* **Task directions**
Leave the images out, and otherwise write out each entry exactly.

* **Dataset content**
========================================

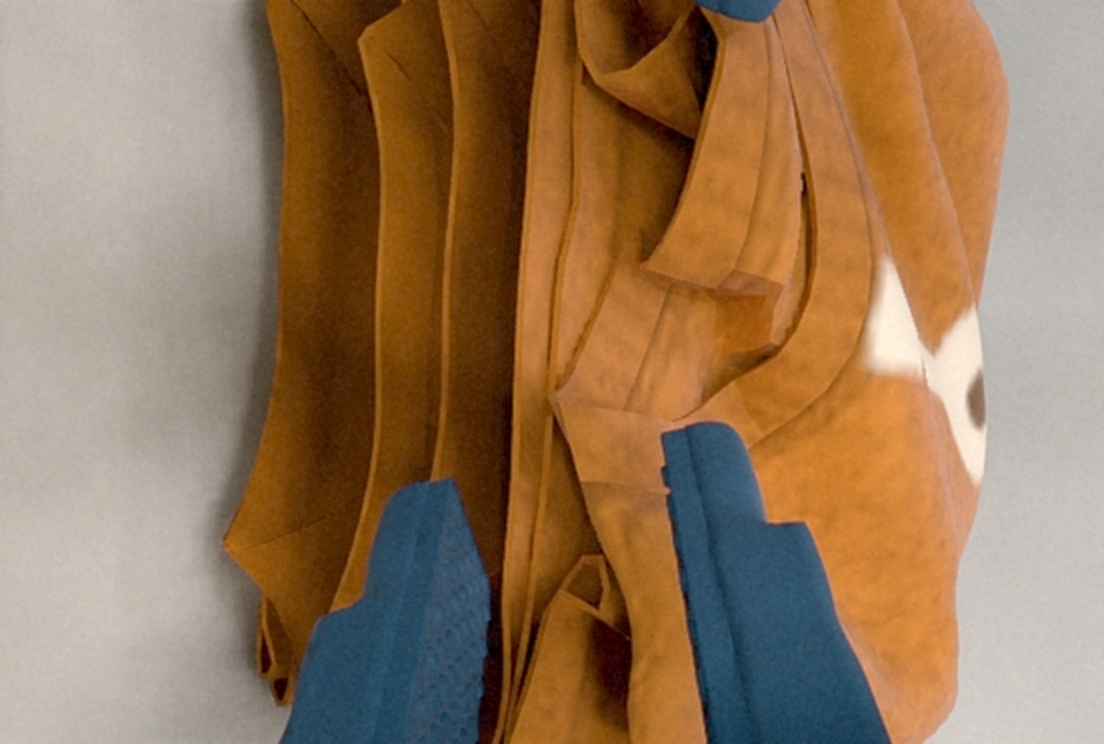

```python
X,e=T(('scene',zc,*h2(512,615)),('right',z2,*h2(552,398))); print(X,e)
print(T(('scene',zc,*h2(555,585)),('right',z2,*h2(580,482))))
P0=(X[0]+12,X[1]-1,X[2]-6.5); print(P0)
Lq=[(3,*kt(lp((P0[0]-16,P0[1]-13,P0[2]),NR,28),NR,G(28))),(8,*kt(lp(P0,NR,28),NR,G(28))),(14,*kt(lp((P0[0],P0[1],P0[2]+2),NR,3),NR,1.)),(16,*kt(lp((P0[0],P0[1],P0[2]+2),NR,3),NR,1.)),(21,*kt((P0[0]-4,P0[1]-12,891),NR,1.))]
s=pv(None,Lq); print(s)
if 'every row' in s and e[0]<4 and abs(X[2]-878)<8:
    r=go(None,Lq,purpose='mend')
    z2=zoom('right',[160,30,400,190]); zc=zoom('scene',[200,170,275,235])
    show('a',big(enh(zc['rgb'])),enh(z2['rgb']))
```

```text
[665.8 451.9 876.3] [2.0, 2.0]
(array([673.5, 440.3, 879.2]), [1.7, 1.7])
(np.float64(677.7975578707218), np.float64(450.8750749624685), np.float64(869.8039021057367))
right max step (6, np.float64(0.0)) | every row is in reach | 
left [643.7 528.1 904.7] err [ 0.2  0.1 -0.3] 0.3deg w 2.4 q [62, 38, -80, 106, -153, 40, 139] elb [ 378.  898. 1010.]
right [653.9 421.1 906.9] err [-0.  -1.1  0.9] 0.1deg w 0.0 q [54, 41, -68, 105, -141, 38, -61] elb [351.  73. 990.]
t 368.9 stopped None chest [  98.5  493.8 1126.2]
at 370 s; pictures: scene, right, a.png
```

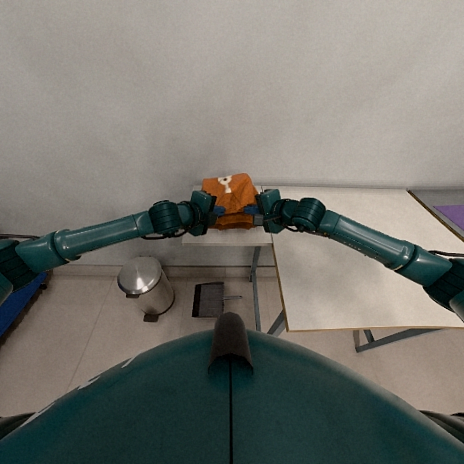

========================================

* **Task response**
```python
X,e=T(('scene',zc,*h2(512,615)),('right',z2,*h2(552,398))); print(X,e)
print(T(('scene',zc,*h2(555,585)),('right',z2,*h2(580,482))))
P0=(X[0]+12,X[1]-1,X[2]-6.5); print(P0)
Lq=[(3,*kt(lp((P0[0]-16,P0[1]-13,P0[2]),NR,28),NR,G(28))),(8,*kt(lp(P0,NR,28),NR,G(28))),(14,*kt(lp((P0[0],P0[1],P0[2]+2),NR,3),NR,1.)),(16,*kt(lp((P0[0],P0[1],P0[2]+2),NR,3),NR,1.)),(21,*kt((P0[0]-4,P0[1]-12,891),NR,1.))]
s=pv(None,Lq); print(s)
if 'every row' in s and e[0]<4 and abs(X[2]-878)<8:
    r=go(None,Lq,purpose='mend')
    z2=zoom('right',[160,30,400,190]); zc=zoom('scene',[200,170,275,235])
    show('a',big(enh(zc['rgb'])),enh(z2['rgb']))
```

```text
[665.8 451.9 876.3] [2.0, 2.0]
(array([673.5, 440.3, 879.2]), [1.7, 1.7])
(np.float64(677.7975578707218), np.float64(450.8750749624685), np.float64(869.8039021057367))
right max step (6, np.float64(0.0)) | every row is in reach | 
left [643.7 528.1 904.7] err [ 0.2  0.1 -0.3] 0.3deg w 2.4 q [62, 38, -80, 106, -153, 40, 139] elb [ 378.  898. 1010.]
right [653.9 421.1 906.9] err [-0.  -1.1  0.9] 0.1deg w 0.0 q [54, 41, -68, 105, -141, 38, -61] elb [351.  73. 990.]
t 368.9 stopped None chest [  98.5  493.8 1126.2]
at 370 s; pictures: scene, right, a.png
```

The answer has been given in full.